Qui sont donc les « antivax » ?

Surfant sur la vague complotiste, les « antivax » profitent bien de la pandémie de Covid-19.

Manifestation "antivax" à Berlin le 1 août 2020. Foto: Léonhard Lenz / Wikimedia Commons / CC0 1.0

(Jean-Marc Claus) – Début novembre 2020, une étude de la Fondation Jean Jaurès soulignant l’hostilité de 41% des Français envers la vaccination contre la Covid-19, expliquait ce chiffre par le classement de la France dans le peloton de tête des pays sceptiques envers la couverture vaccinale. S’appuyant sur cette enquête, « Le Quotidien du Médecin » traçait très schématiquement le profil type de ces « antivax » qui seraient majoritairement des femmes, plutôt jeunes et votant pour des partis populistes.

Cette mouvance « antivax » remonte à la fin du 18e siècle, avec l’invention de la vaccination par Edward Jenner (1749-1823) en 1796. Déjà perçu par certains comme une arme dont les puissants se serviraient contre le peuple, le vaccin est décrié, alors qu’à l’époque, personne ne parlait de « Big Pharma », mais le complotisme « antivax » avait déjà le vent en poupe. La première ligue antivaccinale française, créée en 1879, réunissait principalement des médecins opposés à la vaccination obligatoire.

Au 20e siècle Marcel Lemaire, un médecin, condamné en 1952 à une amende pour avoir refusé l’administration du BCG à son enfant, fonda en 1954 la Ligue Nationale Contre les Vaccins Obligatoires, qui devint en 1964 la Ligue Nationale pour la Liberté des Vaccinations (LNPLV). La tendance « New Age », prenant le relais à partir des années 1980 en décrivant le vaccin comme artificiel et par conséquent toxique, a rejoint les diatribes du biologiste Jules Tissot (1870-1950) qui fustigeait en son temps les « dogmes pasteuriens ».

Aujourd’hui, les « antivax » sont principalement des complotistes pour qui l’industrie pharmaceutique (« Big Pharma ») fournit aux états les moyens d’asservir les masses, des tenants d’une démarche politique instrumentalisant les peurs pour s’opposer aux gouvernants, des adeptes radicalisés des médecines alternatives ou d’alter-sciences, des idolâtres de la nature naïvement darwiniens, et enfin des opposants à la vaccination pour motifs religieux.

L’antivaccinisme se fondant sur des motifs religieux, procède d’une vision du mode pyramidale et binaire. Contrairement à certaines idées reçues, les Témoins de Jéhovah toujours opposés à la transfusion sanguine, ne sont plus « antivax » depuis les années 1990. L’Arabie Saoudite et l’Iran, font partie des pays ayant selon l’UNICEF les meilleures couvertures vaccinales au monde. Pour le catholicisme, le pape François parlant du négationnisme suicidaire des « antivax » a donné l’exemple en se faisant vacciner contre la Covid-19.

Pour ce qui est des juifs orthodoxes et de certains protestants, il en va autrement pour une partie d’entre eux. Lors d’une résurgence de la rougeole en 2018, alors que l’état de New York imposait la vaccination aux enfants pour réintégrer l’école, la communauté juive orthodoxe avait été l’objet d’un « propagandisme antivax » allant à l’opposé de l’absolue nécessité de protéger la vie mentionnée dans le « Choul’han Aroukhh », code de loi compilé au 16e siècle faisant pour eux référence. Aujourd’hui, un rabbin ultra-orthodoxe israélien affirme que le vaccin contre la Covid-19 tend à rendre homosexuel…

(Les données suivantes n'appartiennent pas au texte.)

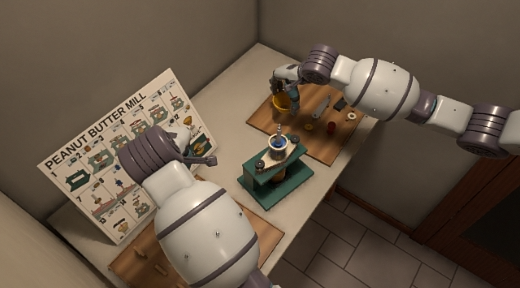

Quant aux protestants, certains d’entre eux, à l’instar d’une partie des évangéliques étasuniens comptant sur l’immunité divine, adoptent des attitudes aberrantes vis-à-vis de la vaccination, comme par exemple dans la « Bibelgordel » (Ceinture de la Bible) traversant les Pays-Bas en diagonale. C’est dans ces milieux traditionalistes où le taux de vaccination est faible, qu’avait en 2012 débuté une importante vague de rougeole, maladie infantile pouvant engendrer de graves complications et potentiellement mortelles dans 10% des cas.

Beaucoup de nos contemporains s’étant affranchis de la verticalité des religions, pour y substituer l’horizontalité des réseaux sociaux, le web regorgeant de contenus affirmant la nocivité de la vaccination, l’individu lambda se retrouve alors happé par un vortex d’informations plus ou moins (véri)fiables. Ce qui aboutit à son auto-enfermement dans un mode de pensée unique, avec pour conséquence, la perte de tout esprit critique, comme en témoignait sur LCI un « antivax » repenti. Pensant à tort se faire indépendamment sa propre idée, il se conforme à un diktat particulièrement efficace car, se proclamant faussement libre, il devient l’artisan de son propre enfermement.